Merkrs

Rust library for generating merkle trees and merkle proofs — Keccak256-based, Solidity-compatible, airdrop-ready.

Well suited for airdrops and allowlists in combination with Solidity OpenZeppelin MerkleProof utilities. Supports standard (ABI-encoded, double-hashed) and simple (raw [u8; 32]) tree modes, multiproofs, and full serialization.

Quick Start

cargo add merkrs

Building a Tree

use merkrs::{StandardMerkleTree, standard, bytes::encode_hex};
use serde_json::json;

fn main() -> merkrs::Result<()> {
    let values = vec![
        vec![json!("0x1111111111111111111111111111111111111111"), json!("5000000000000000000")],
        vec![json!("0x2222222222222222222222222222222222222222"), json!("2500000000000000000")],
    ];

    let tree = StandardMerkleTree::new(
        values,
        vec!["address".into(), "uint256".into()],
        standard::Options::default(),
    )?;

    println!("Root: {}", encode_hex(tree.root()));

    let data = tree.to_data();
    let json = serde_json::to_string_pretty(&data).expect("serialising tree data cannot fail");
    std::fs::write("tree.json", json).expect("disk write");
    Ok(())
}

Obtaining a Proof

use merkrs::{StandardMerkleTree, StandardMerkleTreeData};
use serde_json::json;

fn main() -> Result<(), Box<dyn std::error::Error>> {
    let json_data = std::fs::read_to_string("tree.json")?;
    let data: StandardMerkleTreeData = serde_json::from_str(&json_data)?;
    let tree = StandardMerkleTree::from_data(data)?;

    let proof = tree.proof(&vec![
        json!("0x1111111111111111111111111111111111111111"),
        json!("5000000000000000000"),
    ])?;

    println!("Proof: {proof:?}");
    Ok(())
}

Validating a Proof in Solidity

Once the proof has been generated, it can be validated in Solidity using OpenZeppelin MerkleProof:

pragma solidity ^0.8.4;

import "@openzeppelin/contracts/utils/cryptography/MerkleProof.sol";

contract Verifier {
    bytes32 private root;

    constructor(bytes32 _root) {
        // (1)
        root = _root;
    }

    function verify(
        bytes32[] memory proof,
        address addr,
        uint256 amount
    ) public {
        // (2)
        bytes32 leaf = keccak256(bytes.concat(keccak256(abi.encode(addr, amount))));
        // (3)
        require(MerkleProof.verify(proof, root, leaf), "Invalid proof");
        // (4)
        // ...
    }
}

1. Store the tree root in your contract.
2. Compute the leaf hash for the provided addr and amount ABI encoded values.
3. Verify it using OpenZeppelin MerkleProof's verify function.
4. Use the verification to make further operations on the contract. (Consider you may want to add a mechanism to prevent reuse of a leaf).

Design

• Standard trees — ABI-encoded leaves, Keccak256 hashing, double-hashed[^1] to prevent second preimage attacks, sorted for deterministic on-chain verification
• Simple trees — Arbitrary [u8; 32] leaves, single-hashed, flexible for custom leaf hashing algorithms
• Multiproofs — Prove multiple leaves in a single proof, compatible with OpenZeppelin's on-chain verification
• Serialization — Full tree serialization / deserialization via serde for distribution and storage
• Complete binary tree — Standard shape with sorted leaves for secure on-chain verification
• Strict linting — Clippy pedantic + nursery + correctness (deny), zero warnings

Simple Merkle Trees

The library also supports "simple" merkle trees, which accept arbitrary [u8; 32] data as leaves. They keep the same tree shape and internal pair hashing algorithm but without double leaf hashing.

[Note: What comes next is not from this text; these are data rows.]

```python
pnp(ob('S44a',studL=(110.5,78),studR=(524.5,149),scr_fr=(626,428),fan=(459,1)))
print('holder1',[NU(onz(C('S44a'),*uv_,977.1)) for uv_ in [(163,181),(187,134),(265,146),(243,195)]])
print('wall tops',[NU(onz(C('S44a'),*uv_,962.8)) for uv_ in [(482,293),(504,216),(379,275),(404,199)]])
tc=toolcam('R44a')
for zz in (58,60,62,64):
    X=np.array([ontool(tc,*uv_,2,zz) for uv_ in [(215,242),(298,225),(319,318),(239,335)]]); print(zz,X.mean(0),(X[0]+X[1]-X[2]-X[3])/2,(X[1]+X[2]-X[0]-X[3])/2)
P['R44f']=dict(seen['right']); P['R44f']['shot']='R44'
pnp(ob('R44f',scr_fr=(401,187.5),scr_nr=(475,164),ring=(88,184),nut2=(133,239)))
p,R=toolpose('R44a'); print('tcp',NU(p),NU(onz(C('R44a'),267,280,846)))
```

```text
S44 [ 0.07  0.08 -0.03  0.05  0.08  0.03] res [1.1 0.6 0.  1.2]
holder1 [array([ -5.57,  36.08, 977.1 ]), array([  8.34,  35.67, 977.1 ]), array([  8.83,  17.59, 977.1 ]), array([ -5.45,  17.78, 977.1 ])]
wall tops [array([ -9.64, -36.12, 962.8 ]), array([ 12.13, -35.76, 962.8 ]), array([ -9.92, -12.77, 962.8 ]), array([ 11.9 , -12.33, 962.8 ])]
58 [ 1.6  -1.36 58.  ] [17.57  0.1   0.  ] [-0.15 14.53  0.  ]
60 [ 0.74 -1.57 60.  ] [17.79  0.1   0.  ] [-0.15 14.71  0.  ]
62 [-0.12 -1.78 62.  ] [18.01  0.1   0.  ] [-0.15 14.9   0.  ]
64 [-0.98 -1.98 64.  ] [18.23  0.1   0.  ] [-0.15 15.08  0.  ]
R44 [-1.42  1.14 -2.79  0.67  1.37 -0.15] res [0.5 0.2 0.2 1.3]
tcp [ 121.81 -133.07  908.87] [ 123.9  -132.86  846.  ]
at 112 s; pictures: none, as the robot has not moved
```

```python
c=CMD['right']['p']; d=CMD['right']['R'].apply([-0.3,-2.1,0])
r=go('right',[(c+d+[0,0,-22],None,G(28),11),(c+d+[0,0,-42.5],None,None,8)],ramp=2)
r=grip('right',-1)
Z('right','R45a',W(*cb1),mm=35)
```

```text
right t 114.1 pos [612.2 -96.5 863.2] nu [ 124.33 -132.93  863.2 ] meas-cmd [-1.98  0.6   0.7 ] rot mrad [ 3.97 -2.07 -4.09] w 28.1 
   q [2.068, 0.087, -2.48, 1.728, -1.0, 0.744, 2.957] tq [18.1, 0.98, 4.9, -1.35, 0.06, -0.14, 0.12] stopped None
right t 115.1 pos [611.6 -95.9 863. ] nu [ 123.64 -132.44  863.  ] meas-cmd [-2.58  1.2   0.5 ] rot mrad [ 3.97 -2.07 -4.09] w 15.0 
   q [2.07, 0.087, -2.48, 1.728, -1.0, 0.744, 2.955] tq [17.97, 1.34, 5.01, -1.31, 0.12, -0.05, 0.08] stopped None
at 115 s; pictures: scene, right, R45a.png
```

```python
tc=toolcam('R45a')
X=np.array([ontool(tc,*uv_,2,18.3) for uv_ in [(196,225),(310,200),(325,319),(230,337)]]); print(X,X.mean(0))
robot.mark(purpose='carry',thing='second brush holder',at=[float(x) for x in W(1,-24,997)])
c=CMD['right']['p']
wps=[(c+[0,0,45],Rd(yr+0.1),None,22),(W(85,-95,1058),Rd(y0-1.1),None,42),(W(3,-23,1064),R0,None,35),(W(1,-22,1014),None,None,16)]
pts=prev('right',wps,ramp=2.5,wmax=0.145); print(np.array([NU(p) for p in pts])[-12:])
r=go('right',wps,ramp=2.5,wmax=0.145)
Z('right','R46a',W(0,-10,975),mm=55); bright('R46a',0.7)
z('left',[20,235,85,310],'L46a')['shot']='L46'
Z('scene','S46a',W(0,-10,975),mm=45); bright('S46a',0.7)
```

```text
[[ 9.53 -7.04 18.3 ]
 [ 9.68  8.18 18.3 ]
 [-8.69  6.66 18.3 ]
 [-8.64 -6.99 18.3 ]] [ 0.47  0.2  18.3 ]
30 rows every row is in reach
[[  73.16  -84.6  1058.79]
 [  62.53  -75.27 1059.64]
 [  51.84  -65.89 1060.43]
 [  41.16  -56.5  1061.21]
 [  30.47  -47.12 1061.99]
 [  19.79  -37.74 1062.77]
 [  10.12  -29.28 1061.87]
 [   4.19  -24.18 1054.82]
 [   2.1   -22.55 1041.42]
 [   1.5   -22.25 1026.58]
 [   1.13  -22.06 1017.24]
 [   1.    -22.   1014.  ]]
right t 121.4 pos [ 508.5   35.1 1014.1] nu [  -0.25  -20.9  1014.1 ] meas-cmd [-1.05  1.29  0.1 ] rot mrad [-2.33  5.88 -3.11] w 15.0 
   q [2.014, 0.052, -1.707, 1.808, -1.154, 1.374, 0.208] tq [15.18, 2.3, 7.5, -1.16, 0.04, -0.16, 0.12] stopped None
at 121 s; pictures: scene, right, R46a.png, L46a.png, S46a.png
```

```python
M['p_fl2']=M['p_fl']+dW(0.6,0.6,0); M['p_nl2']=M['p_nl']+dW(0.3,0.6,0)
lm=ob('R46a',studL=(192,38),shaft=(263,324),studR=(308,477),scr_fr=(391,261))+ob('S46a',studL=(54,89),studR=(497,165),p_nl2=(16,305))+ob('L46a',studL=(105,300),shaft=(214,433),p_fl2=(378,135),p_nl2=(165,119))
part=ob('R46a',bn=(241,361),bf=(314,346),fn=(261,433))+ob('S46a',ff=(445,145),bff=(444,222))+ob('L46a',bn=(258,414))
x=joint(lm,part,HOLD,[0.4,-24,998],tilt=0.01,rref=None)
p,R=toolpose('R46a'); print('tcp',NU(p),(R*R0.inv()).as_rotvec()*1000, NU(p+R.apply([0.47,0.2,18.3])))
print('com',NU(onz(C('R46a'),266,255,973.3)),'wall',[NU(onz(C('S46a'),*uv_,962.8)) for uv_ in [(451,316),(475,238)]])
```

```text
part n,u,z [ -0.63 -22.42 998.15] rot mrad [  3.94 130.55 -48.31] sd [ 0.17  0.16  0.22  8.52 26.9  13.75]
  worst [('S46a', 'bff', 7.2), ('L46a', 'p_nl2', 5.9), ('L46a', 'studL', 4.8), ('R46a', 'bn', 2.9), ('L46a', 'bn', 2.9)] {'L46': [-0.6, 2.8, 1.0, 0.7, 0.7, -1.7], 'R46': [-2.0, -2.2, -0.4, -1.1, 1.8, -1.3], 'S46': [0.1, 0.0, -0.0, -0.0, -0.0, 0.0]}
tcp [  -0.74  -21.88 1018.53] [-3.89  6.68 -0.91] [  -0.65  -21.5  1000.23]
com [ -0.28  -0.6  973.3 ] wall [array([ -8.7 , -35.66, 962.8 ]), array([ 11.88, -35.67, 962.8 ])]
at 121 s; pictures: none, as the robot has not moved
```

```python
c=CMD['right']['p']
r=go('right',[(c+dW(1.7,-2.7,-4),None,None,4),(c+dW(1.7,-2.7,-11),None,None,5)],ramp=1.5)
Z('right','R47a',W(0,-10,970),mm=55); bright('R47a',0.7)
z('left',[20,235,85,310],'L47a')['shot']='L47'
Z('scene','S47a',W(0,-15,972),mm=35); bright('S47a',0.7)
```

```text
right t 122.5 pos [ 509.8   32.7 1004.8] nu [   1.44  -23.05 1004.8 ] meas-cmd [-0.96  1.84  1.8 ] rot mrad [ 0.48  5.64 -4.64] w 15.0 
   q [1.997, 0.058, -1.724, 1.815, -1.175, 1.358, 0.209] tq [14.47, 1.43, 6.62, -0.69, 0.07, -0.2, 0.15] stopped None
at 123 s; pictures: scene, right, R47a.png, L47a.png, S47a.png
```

This is useful to override the leaf hashing algorithm and use a different one prior to building the tree. We recommend this approach exclusively for trees that are already built on-chain. Otherwise the standard tree may be a better fit.

use merkrs::{SimpleMerkleTree, simple, Bytes32, keccak256};

fn main() -> merkrs::Result<()> {
    let values: Vec<Bytes32> = vec![keccak256(b"Value 1"), keccak256(b"Value 2")];
    let tree = SimpleMerkleTree::new(&values, simple::Options::default())?;
    let _ = tree.root();
    Ok(())
}

Advanced Usage

Leaf Hash

The Standard Merkle Tree uses an opinionated double leaf hashing algorithm. For example, a leaf in the tree with value [addr, amount] can be computed in Solidity as follows:

bytes32 leaf = keccak256(bytes.concat(keccak256(abi.encode(addr, amount))));

For use cases where a different leaf hashing algorithm is needed, the SimpleMerkleTree can be used to build a tree with custom leaf hashing.

Leaf Ordering

Each leaf of a merkle tree can be proven individually. The relative ordering of leaves is mostly irrelevant when the only objective is to prove the inclusion of individual leaves in the tree. Proving multiple leaves at once is however a little bit more difficult.

This library proposes a mechanism to prove (and verify) that sets of leaves are included in the tree. These "multiproofs" can also be verified onchain using the implementation available in @openzeppelin/contracts. This mechanism requires the leaves to be ordered respective to their position in the tree. For example, if the tree leaves are (in hex form) [ 0xAA...AA, 0xBB...BB, 0xCC...CC, 0xDD...DD], then you'd be able to prove [0xBB...BB, 0xDD...DD] as a subset of the leaves, but not [0xDD...DD, 0xBB...BB].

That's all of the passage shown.